エンターボタン23を押してアイコンIe1にチェックの印が表示された状態にしておくと、ロック解除画面S2に作業機名が記されたダイアログボックスDb2が表示される設定となる。また、アイコンIe2には現在設定されている作業機名(図19ではロータリ)が記されている。アイコンIe2の左には現在設定されている作業機名に対応する番号(図19ではNo1)が表示され、アイコンIe2の下方には操作案内が表示される。また、作業機表示画面S7では、上端にコマンドボタン24〜28に対応したアイコン246・256・266・276・286が表示される。
作業機表示画面S7においてオペレータは、エンコーダダイヤル22を回すことによって所望のアイコンIe1・Ie2を選択し、エンターボタン23又はコマンドボタン27を押すことによって決定できる。ここでは、アイコンIe2を選択して決定する。
次に、ディスプレイ2には、作業機選択画面S8が表示される(図20参照)。作業機選択画面S8では、作業機名(作業機情報)を選択するためのアイコンIf1〜If8からなる作業機選択画像が表示される。アイコンIf1〜If8は、選択されているいずれか1つがハイライト表示される(図中のH部参照)。そして、ハイライト表示は、エンコーダダイヤル22の回転に応じてトラバースされる。
アイコンIf1〜If8のそれぞれ左側には各アイコンIf1〜If8に対応する番号が表示され、アイコンIf1〜If8の下方には操作案内が表示される。また、作業機選択画面S8では、上端にコマンドボタン24〜28に対応したアイコン247・257・267・277・287が表示される。
作業機選択画面S8においてオペレータは、エンコーダダイヤル22を回すことによって所望のアイコンIf1〜If8を選択し、エンターボタン23又はコマンドボタン27を短押しすることによって決定できる。決定されたアイコンIf1〜If8の作業機情報は記憶部452に記憶され、遠隔監視装置5に送信されて作業日報等に反映される。

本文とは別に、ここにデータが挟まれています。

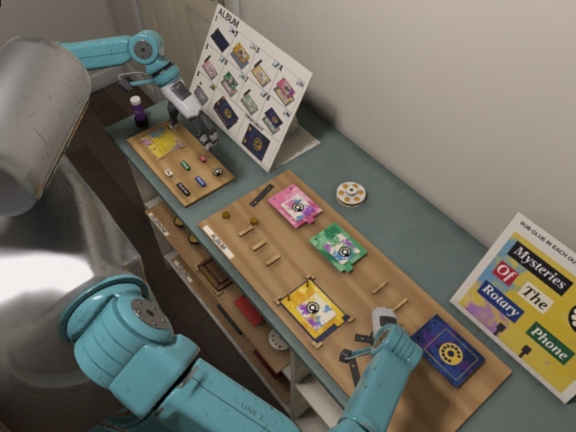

また、作業機選択画面S8においてオペレータは、エンコーダダイヤル22を回すことによって所望のアイコンIf1〜If8を選択し、エンターボタン23又はコマンドボタン27を長押し(例えば3秒以上)することによって編集可能な状態にできる。作業機名を編集した後、エンターボタン23又はコマンドボタン27を短押しすることによって編集した作業機名を作業機情報として記憶させることができる。
<その他>
上述したオペレータ選択画像に用いるオペレータ情報、作業機選択画像に用いる作業機情報は、遠隔監視装置5に記憶され、情報の更新があった場合に、遠隔監視端末装置4へ送信されるようにしてもよい。これにより、遠隔監視端末装置4は常に最新の情報を利用することができる。

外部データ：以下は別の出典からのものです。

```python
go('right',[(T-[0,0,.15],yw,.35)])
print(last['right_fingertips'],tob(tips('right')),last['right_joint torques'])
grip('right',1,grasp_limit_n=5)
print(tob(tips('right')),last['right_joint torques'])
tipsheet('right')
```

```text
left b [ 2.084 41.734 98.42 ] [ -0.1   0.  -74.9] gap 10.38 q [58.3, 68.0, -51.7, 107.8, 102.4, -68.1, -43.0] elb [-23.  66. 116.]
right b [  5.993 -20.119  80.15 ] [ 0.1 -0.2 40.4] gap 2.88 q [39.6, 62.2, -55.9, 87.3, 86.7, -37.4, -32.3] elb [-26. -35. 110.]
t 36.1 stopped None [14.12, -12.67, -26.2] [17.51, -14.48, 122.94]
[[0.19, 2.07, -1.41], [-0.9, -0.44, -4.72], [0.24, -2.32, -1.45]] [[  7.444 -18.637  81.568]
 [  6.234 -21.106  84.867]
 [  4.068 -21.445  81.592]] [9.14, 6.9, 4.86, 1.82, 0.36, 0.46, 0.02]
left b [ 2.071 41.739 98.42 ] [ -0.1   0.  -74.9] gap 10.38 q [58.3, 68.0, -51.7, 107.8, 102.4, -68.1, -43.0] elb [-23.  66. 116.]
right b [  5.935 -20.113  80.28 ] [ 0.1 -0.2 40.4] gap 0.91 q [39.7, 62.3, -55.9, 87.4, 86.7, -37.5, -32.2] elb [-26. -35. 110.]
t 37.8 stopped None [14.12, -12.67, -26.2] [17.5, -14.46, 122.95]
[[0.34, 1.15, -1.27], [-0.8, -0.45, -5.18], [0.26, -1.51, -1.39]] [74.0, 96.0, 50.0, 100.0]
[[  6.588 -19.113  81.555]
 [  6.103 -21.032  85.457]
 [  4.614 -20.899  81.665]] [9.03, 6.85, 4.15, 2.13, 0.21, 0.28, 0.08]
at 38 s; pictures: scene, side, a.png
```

上述したオペレータ選択画像に用いるオペレータ情報、作業機選択画像に用いる作業機情報は、トラクタ1側(遠隔監視端末装置4等)に記憶されず、遠隔監視装置5に記憶され、オペレータ選択画面S6又は作業機選択画面S8・S9の表示時などに適宜、遠隔監視端末装置4が遠隔監視装置5から取得するようにしてもよい。これにより、遠隔監視端末装置4は常に最新の情報を利用することができる。
上述したオペレータ情報又は作業機情報を送信する際には、各オペレータ名、各作業機名に対応する番号のみを送信するようにしてもよい。これにより、オペレータ名や作業機名といったテキストデータを送受信する必要がないので、通信の情報量を削減できる。なお、テキストデータに変更があった場合には適宜変更内容を送受信すればよい。

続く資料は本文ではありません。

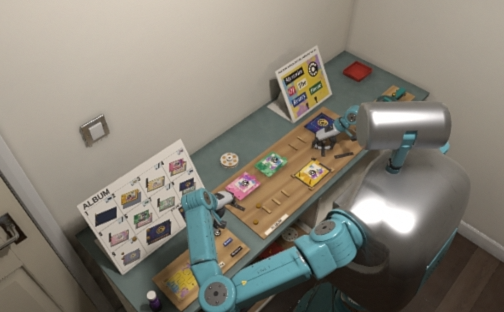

オペレータの好みに応じたトラクタ1の各種設定をオペレータ情報毎にトラクタ制御装置3や遠隔監視装置5等に保存できるようにし、トラクタ1において何れかのオペレータ情報が選択、決定された場合、これに連動して、トラクタ1は決定されたオペレータ情報に対応した設定を読み出して適用してもよい。これにより、オペレータは毎回トラクタ1の使用開始時に自分の好みの設定に設定しなおす必要がなく、すぐに作業に取り掛かることができる。また、オペレータの好みに応じた設定の代わりに、オペレータ情報毎に前回使用時の設定を自動的に保存しておき、次回使用時に前回使用時の設定を読み出して適用するようにしてもよい。
上記の実施形態ではオペレータ情報及び作業機情報の利用形態として作業日報を例に説明したが、これに限定されることはなく、例えば、作業週報、作業月報などに利用することもできる。